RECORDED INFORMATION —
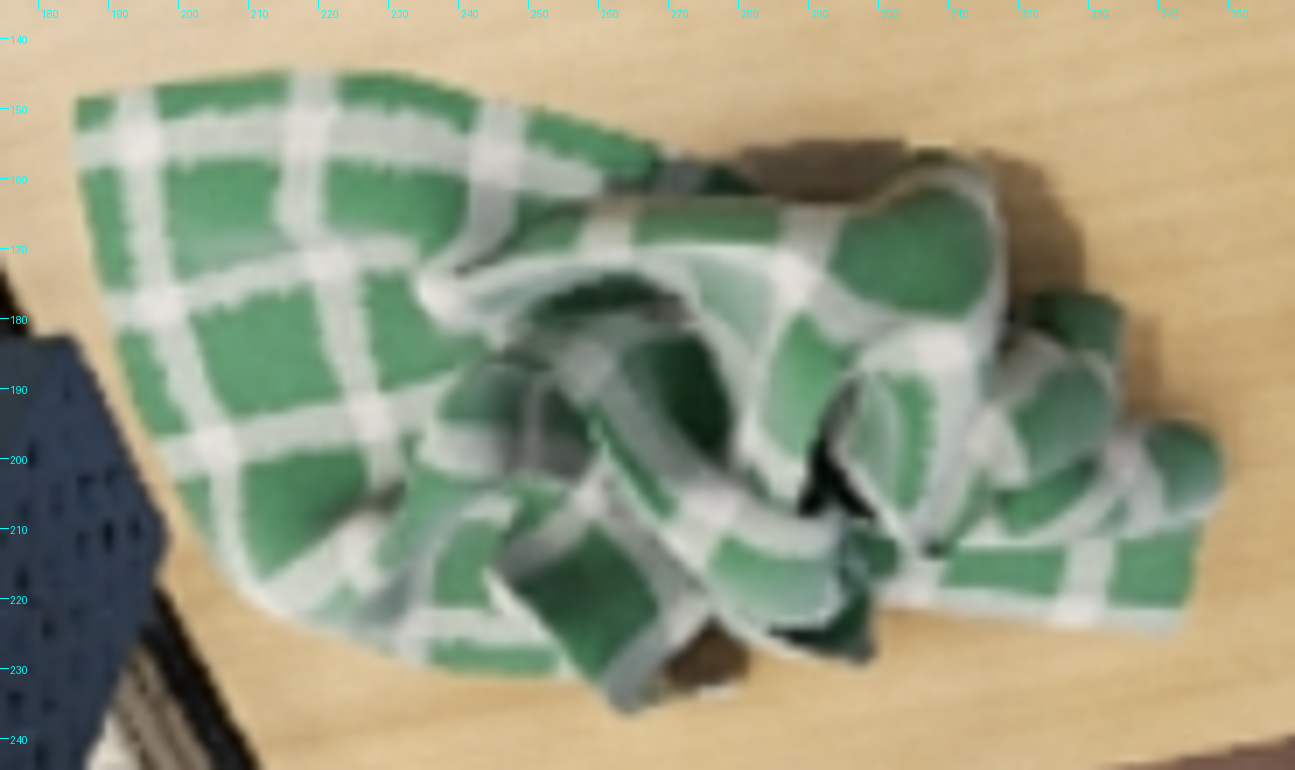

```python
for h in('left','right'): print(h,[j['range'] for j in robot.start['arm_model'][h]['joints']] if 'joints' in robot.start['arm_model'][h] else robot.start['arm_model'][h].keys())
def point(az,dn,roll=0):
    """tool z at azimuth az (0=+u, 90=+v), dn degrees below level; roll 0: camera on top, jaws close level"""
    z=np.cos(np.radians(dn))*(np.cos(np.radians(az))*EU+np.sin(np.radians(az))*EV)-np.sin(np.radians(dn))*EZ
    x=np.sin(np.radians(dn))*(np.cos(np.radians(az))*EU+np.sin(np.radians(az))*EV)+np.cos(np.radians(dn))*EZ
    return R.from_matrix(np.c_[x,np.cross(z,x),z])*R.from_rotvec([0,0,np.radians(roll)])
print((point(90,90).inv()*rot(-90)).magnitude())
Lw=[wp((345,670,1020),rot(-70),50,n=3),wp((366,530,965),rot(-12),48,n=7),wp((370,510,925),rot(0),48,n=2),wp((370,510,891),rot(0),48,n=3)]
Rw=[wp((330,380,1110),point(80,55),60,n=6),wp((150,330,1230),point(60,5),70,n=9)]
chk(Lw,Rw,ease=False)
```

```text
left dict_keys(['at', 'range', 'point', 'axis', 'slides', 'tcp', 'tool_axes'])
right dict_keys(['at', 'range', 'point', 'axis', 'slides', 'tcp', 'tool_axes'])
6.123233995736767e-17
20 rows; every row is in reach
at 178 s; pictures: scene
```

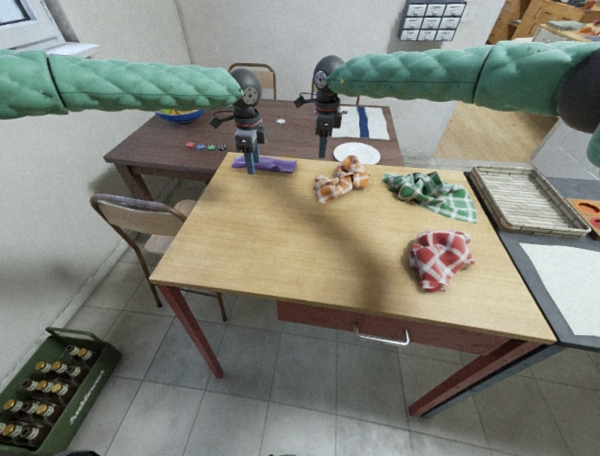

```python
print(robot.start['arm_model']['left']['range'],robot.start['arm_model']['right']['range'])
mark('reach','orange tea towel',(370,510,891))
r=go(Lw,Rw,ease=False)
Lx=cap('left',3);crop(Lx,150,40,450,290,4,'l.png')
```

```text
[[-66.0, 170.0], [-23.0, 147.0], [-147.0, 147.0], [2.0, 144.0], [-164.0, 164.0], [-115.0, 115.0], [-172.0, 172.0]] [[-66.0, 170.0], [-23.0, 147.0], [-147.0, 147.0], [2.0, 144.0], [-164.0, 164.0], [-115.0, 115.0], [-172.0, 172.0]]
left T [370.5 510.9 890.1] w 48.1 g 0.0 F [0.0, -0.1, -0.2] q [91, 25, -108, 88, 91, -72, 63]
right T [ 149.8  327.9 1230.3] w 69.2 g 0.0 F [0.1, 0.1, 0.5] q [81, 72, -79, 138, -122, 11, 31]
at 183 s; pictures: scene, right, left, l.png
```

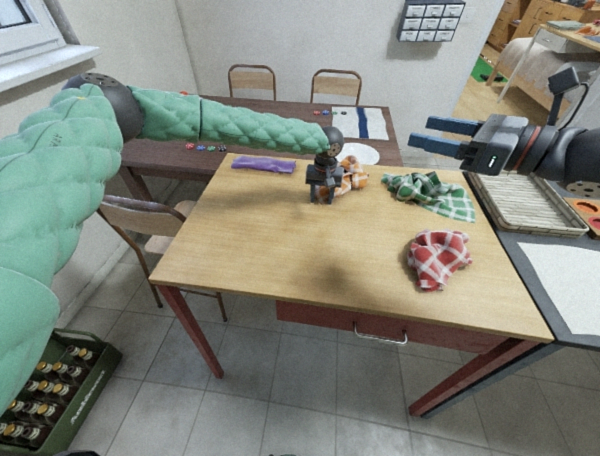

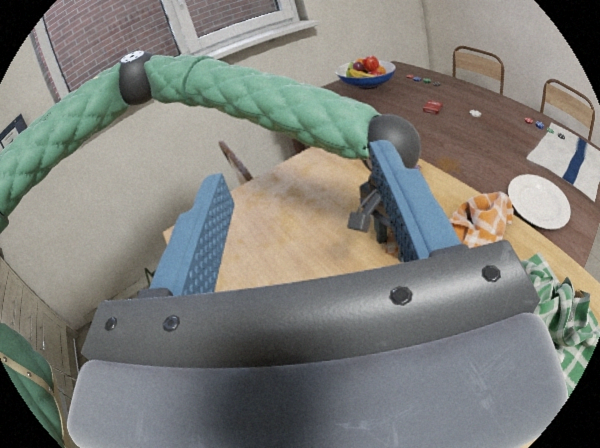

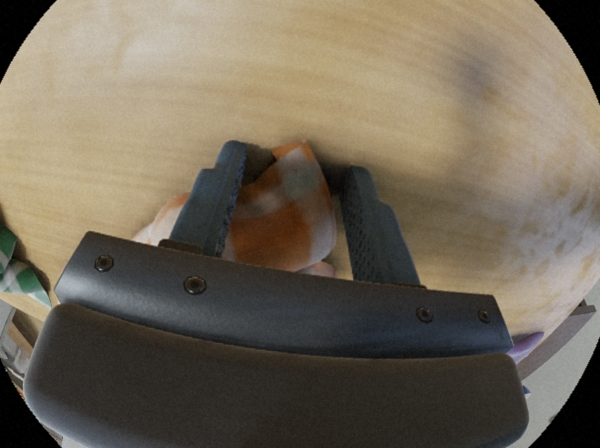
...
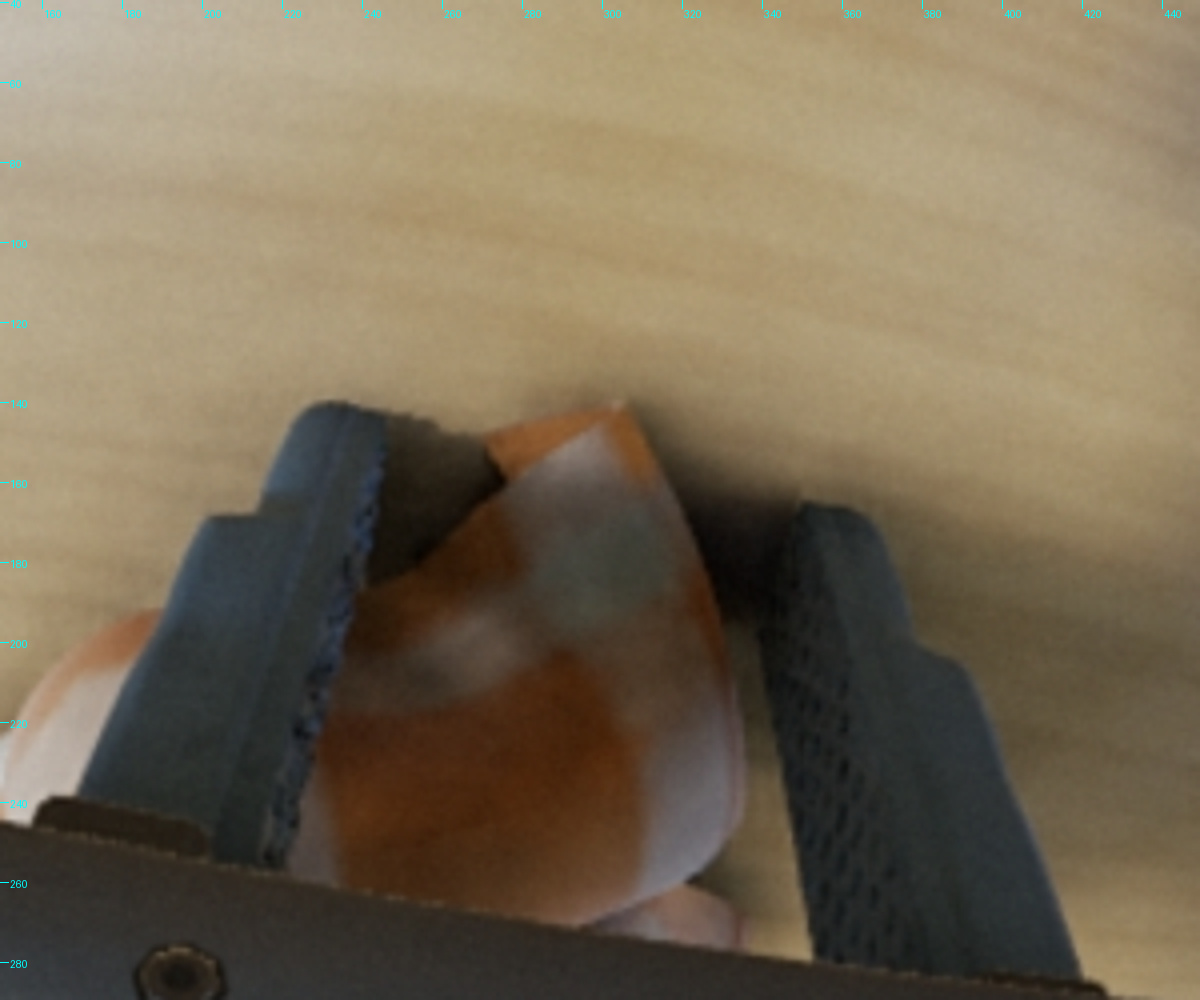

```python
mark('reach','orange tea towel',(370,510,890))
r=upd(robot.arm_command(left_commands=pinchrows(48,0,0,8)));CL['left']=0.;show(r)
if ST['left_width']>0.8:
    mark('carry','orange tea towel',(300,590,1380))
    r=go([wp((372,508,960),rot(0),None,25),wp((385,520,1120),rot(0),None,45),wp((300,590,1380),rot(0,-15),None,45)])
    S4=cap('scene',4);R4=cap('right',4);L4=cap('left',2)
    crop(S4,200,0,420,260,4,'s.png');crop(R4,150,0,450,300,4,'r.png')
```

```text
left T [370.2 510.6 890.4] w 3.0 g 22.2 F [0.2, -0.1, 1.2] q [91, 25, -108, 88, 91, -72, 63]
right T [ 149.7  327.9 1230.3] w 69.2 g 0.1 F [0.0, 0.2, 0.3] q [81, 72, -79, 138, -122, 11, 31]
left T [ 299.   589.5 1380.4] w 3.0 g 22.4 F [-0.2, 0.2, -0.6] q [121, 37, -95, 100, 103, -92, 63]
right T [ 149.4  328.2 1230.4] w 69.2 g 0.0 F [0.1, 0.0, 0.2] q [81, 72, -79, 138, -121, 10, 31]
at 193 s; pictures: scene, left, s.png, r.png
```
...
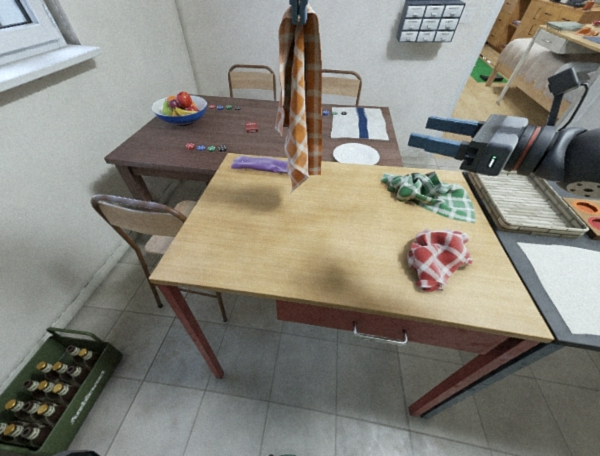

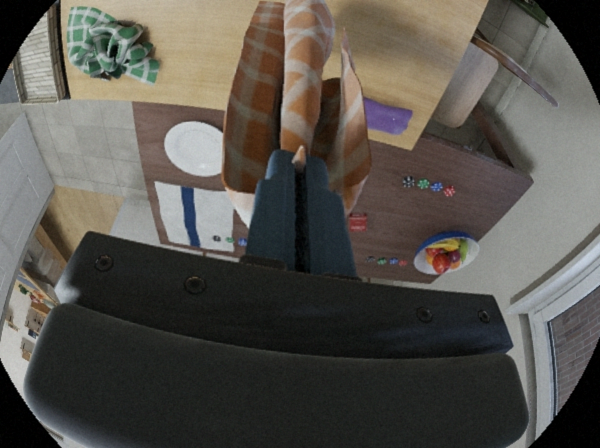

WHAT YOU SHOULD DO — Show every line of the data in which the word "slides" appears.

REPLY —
left dict_keys(['at', 'range', 'point', 'axis', 'slides', 'tcp', 'tool_axes'])
right dict_keys(['at', 'range', 'point', 'axis', 'slides', 'tcp', 'tool_axes'])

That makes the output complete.